その事を考えると心臓が痛い。……今考えたところで仕方ないと言えば仕方ないのだが。
「……ま、そうだな。悪かった、水音。俺が悪かったよ……ってお前もダメージ受けてんな」
「……その話はいずれどこかで、だな。まあ大丈夫だ。悪意を持って嘘をつかれた訳でも無いし、俺に不利益も無いからな」
苦笑いする響と対照的に、平間は俺を見て少し慌てた様子だ。
「いや、えっと……その、世の中にはついた方が良い嘘もありますから!」
「優しい嘘、って奴だね。それに、誰にだって隠し事の一つや二つはあるもんだよ。……言い方は悪いけど、墓場まで持っていけば誰も嘘だと分からないし。なんだっけ。シュレディンガーの猫だっけ。誰かに観測されない限りは箱の中の猫が生きてるか死んでるか分からない、って奴」
平間が来栖の言葉を聞いて信じられないような表情をした。
「……! 猫ちゃんが死んじゃうのは嫌です!」
「や、そうじゃな……そうなんだけどさ」
平間の言葉に来栖が微妙な表情をする。二人の会話に幾分か気が晴れた。
この二人もいつか、本当の事を知る日が来るのだろうか。その時は全力で火凛をフォローせねばならない。

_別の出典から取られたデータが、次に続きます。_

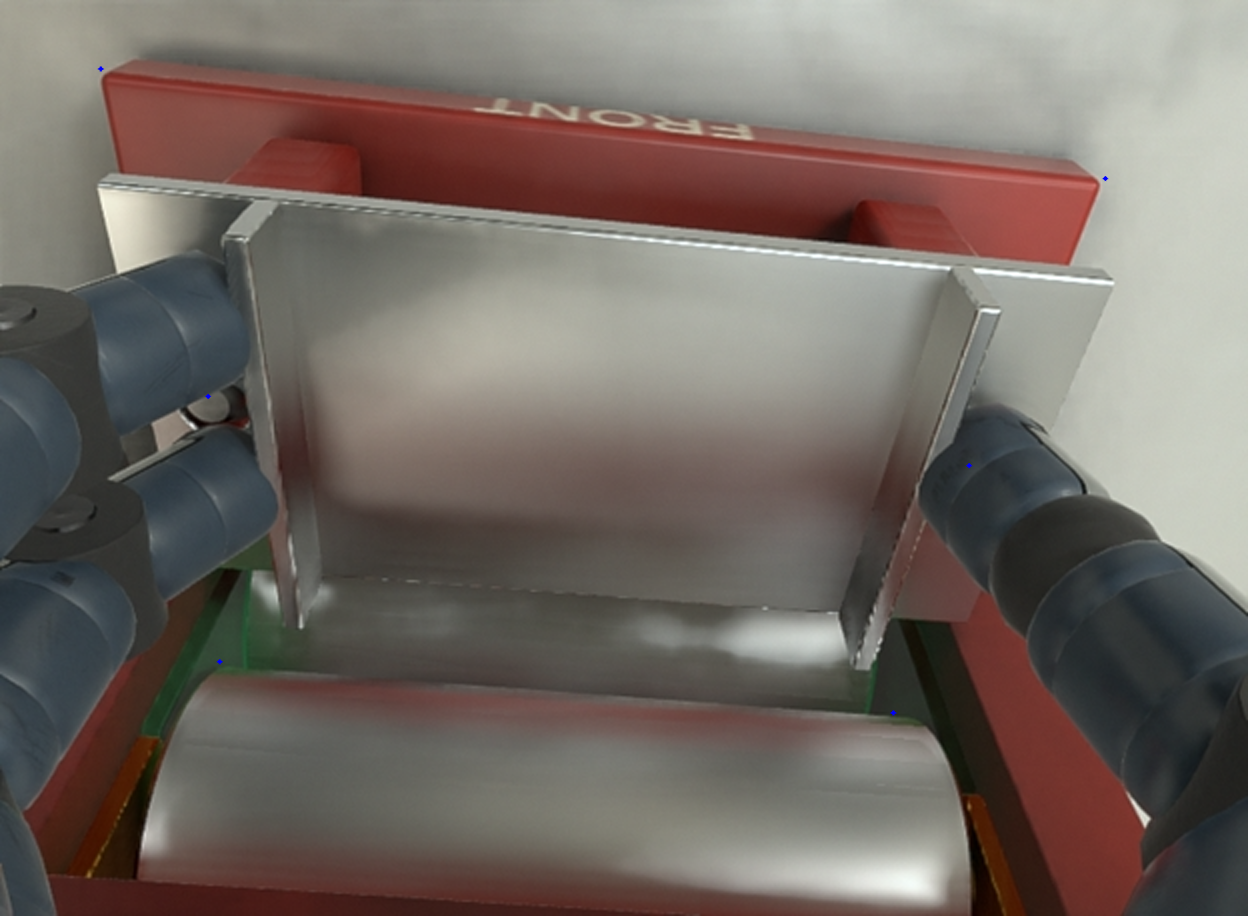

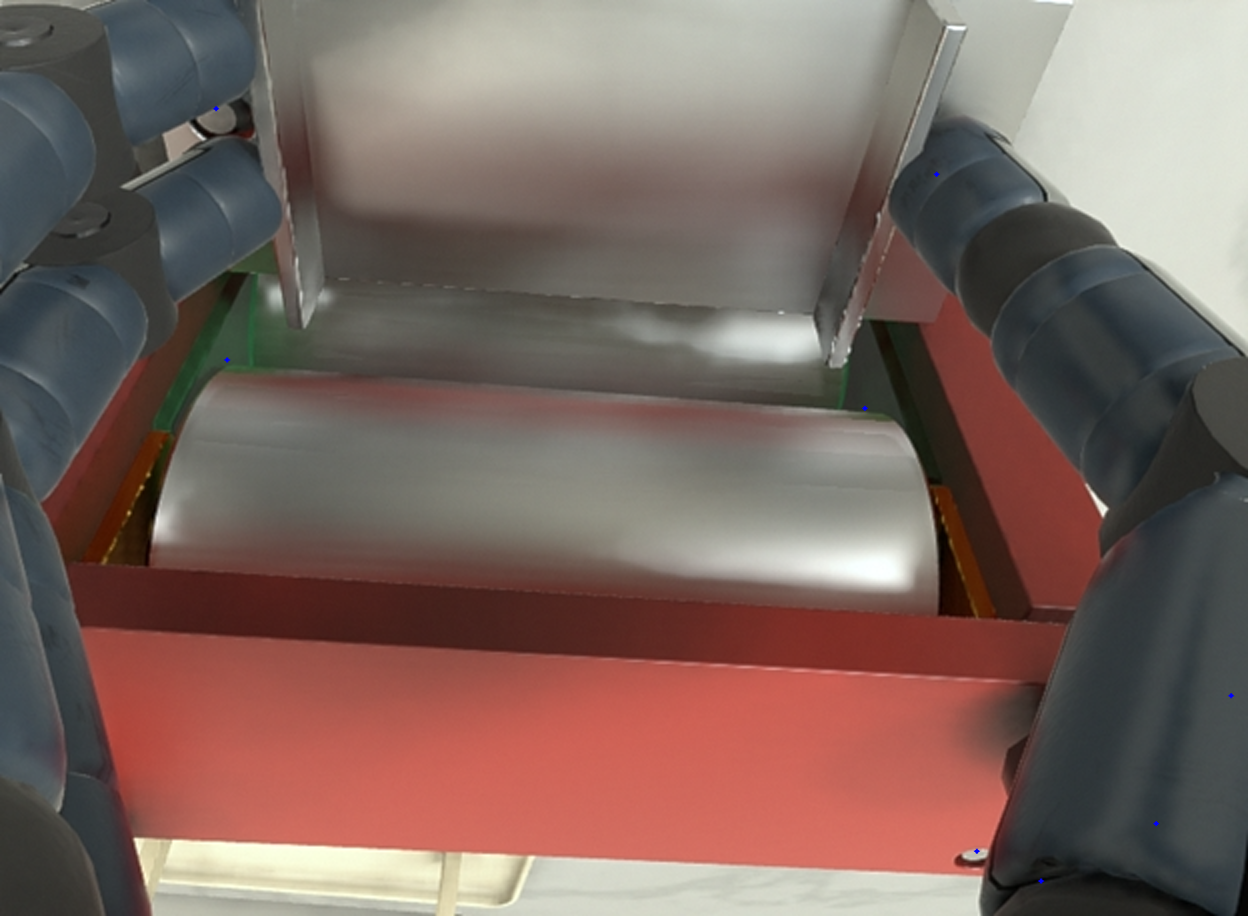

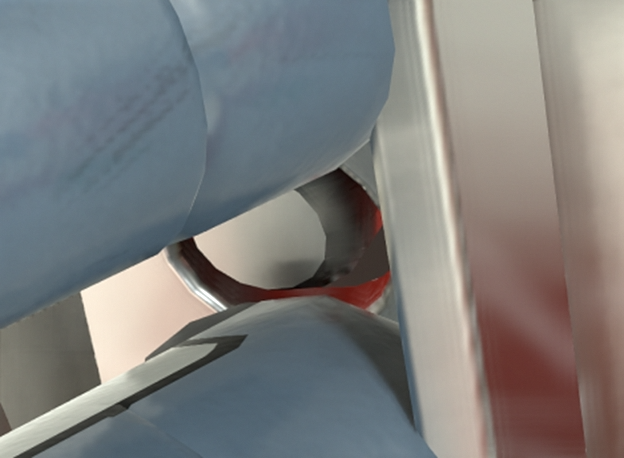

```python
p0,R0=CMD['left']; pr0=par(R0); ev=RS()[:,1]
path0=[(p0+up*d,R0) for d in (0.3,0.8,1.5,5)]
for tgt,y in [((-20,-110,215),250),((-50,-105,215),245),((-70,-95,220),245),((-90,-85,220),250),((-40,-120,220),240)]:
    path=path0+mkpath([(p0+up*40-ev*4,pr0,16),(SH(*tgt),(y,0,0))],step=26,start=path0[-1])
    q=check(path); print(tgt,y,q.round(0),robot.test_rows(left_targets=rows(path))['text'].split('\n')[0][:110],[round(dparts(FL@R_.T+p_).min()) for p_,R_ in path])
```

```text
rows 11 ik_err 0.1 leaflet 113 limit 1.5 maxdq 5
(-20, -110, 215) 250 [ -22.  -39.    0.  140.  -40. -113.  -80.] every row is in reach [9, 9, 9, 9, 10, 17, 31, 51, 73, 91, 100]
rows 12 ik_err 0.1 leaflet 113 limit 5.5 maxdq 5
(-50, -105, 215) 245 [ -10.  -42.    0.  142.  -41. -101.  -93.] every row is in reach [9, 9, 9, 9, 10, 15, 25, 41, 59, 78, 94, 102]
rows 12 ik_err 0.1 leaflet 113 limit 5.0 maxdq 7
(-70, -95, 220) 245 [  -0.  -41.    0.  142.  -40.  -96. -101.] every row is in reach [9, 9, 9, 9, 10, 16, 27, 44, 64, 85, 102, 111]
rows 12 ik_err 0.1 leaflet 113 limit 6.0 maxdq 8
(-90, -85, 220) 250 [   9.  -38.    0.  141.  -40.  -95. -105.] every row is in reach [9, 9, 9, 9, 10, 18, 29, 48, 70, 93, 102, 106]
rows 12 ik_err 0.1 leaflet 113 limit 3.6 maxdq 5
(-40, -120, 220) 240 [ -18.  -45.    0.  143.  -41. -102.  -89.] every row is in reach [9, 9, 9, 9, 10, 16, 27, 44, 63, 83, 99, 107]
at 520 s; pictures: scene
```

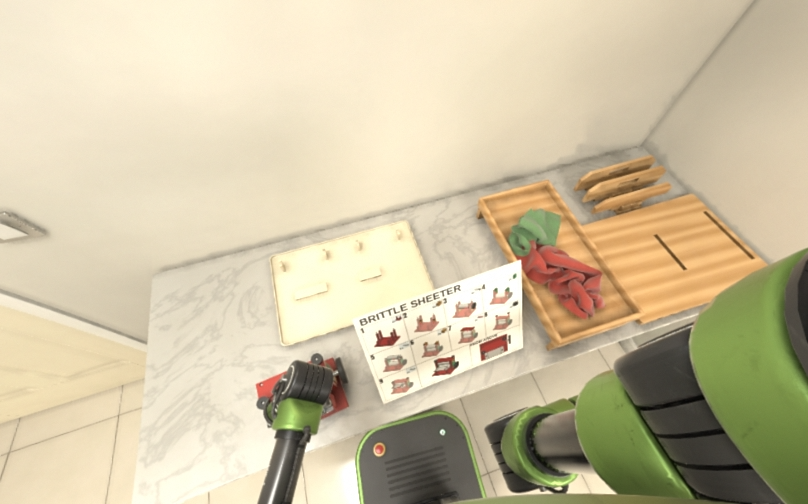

俺が悪役になってでも…………いや、そんな事をすれば火凛に怒られそうだが。
「ま、それはそれとしてだ。レクっていつやんの?見に行っていいのか?」
玉木が場を切り替えようとそんな事を聞いてきた。
「ああ。一応親や友人も見学に来ていい事になってる。試合は明後日の十時から開始だな」
「お、じゃあ行くわ。出会いを求めて」
「いや俺達の応援に来いよ」
「おう! もちろん応援するぜ! 女子達のな!」
ブレない玉木にどこか安堵していると、来栖に肩をつつかれた。
「ね、そろそろ十五分経つけどどうするの?」
「……もう経つのか」
時計を見れば、もう時間のようだった。
「どうせだ、玉木も手伝ってくれないか? 確かお前、異様にサッカー上手かったよな」
「おうよ。モテたい一心で響に頼み込んで基礎は叩き込まれたからな!」
ガッツポーズを取る玉木にまた思わず苦笑いをしてしまう。
「……一応聞くが、どうしてサッカー部に入らなかったんだ?
「あ? んなの卓球部の先輩に可愛い人がいたからに決まってんだろ」
……そんな理由だったのか。
「ちなみに結果は?」
「惨敗だよこんちくしょう! 『実は私、好きな人が進学する高校に行けたんです』とか言われりゃ何も言えねえだろうが!」
「……悪かった」
「うるせえ! リア充には俺の気持ちなんざ分からねえよ!」
肩を叩けば、そんな事を言われた。……また一つ、疑問が沸きあがる。
「……そういえば、さっき響にも浮気がどうのこうの言ってたよな。彼女居たのか?」
「ああ。居るぞ」
響はかも当然かのように答えた。
「……初耳なんだが」
「そりゃ聞かれなかったからな。……ちなみに水音は?」
「………………居ないぞ」
「はぁぁぁぁぁ?」
玉木が親の仇かのような視線を向けてくる。俺は全力で目を逸らした。
「は? 何お前まだ付き合ってなかったの? てかあれは実質付き合ってるようなもんだろ。それともアレか? 付き合う直前の空気を引きずりたいってか? 馬鹿なの? 死ぬの?」
全力で目を逸らす俺を肩パンしてくる。地味に痛い。
「……まさかだけど、中学からあんな感じなの?」
「…………学校では関わってなかったぞ」
「へぇ。そりゃ関わってなかったよ。関わってなかったさ。でもなぁ! 時折意味深に目合わせてたよなぁ! お前は火凛ちゃんが唯一微笑む相手だったもんなぁ!」
……本当にこの男は、恐ろしいぐらい勘が良い。
「……良いですね。時折交わる視線に自然な微笑み。周りに隠れながら行われるみっか――」
「輝夜、一旦止まろうか」
来栖が平間の口を強引に閉じさせた。
「はぁ。水音もはよ付き合えよ。そのあと俺も彼女作るからダブルデート……いや、響も巻き込んでトリプルデート行くぞ」
「お前は何を言い出してるんだよ。俺を巻き込むな」
響が迷惑そうにそう言った。
「それより早くやるぞ。慎之介、お前はこっちな」
「おう」
響には名前で呼ぶ事を許しているのは、親戚の集まりなどがあるからだろうか。違和感がある。
「よし、それじゃあ俺達もやるぞ、平間」
「はい、分かりました!」
そして、俺も平間と共に練習を再開したのだった。